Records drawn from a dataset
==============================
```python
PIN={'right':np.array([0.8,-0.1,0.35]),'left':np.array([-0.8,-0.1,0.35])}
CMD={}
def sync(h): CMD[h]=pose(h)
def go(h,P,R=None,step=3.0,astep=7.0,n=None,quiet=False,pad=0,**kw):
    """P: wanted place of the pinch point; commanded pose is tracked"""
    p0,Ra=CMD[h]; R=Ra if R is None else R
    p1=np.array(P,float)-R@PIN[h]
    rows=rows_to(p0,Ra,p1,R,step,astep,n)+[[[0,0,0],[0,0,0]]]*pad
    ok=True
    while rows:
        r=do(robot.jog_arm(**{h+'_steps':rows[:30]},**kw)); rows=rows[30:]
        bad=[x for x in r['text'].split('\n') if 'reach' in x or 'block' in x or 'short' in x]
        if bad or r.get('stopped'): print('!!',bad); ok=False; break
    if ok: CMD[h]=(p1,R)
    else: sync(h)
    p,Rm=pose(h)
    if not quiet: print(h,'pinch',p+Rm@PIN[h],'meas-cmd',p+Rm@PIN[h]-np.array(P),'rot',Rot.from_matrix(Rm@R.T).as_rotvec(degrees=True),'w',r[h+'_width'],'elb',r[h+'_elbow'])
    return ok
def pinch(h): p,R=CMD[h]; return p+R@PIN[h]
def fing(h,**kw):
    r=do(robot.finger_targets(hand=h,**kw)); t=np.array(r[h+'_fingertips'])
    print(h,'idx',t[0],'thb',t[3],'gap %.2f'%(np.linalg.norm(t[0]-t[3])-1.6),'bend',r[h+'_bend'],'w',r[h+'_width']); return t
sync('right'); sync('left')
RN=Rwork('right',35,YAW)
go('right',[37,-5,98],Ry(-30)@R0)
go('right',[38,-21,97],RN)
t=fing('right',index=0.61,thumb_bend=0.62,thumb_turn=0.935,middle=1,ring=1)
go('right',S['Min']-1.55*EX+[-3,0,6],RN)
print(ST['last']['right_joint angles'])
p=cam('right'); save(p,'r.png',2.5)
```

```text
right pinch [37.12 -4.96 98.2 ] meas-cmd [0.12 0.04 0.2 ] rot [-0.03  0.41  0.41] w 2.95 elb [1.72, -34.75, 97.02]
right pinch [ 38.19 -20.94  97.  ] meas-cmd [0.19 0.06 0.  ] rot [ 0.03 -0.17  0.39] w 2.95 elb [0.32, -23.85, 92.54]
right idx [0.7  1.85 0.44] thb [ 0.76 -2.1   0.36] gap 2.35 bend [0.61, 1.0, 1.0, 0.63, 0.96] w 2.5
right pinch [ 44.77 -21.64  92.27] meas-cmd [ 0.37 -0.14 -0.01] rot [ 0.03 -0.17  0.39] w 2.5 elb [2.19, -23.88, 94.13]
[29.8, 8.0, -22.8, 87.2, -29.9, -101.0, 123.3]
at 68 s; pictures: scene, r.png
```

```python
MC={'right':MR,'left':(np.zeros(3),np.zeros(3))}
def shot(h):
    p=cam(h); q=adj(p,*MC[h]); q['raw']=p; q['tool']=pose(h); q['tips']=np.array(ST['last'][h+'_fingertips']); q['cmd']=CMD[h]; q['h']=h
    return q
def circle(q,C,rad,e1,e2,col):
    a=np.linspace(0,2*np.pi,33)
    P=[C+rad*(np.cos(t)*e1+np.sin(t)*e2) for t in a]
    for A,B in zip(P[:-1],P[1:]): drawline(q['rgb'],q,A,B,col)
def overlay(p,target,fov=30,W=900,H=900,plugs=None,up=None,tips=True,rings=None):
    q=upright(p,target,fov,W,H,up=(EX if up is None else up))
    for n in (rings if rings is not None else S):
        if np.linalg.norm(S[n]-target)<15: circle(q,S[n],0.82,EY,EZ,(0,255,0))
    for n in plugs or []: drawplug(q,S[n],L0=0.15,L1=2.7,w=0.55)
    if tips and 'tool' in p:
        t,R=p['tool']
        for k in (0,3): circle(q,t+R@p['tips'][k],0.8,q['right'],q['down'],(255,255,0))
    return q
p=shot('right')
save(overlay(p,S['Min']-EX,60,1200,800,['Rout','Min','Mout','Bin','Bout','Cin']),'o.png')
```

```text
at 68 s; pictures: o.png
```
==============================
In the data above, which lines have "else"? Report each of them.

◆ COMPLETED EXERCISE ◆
    p0,Ra=CMD[h]; R=Ra if R is None else R
    else: sync(h)
    q=upright(p,target,fov,W,H,up=(EX if up is None else up))
    for n in (rings if rings is not None else S):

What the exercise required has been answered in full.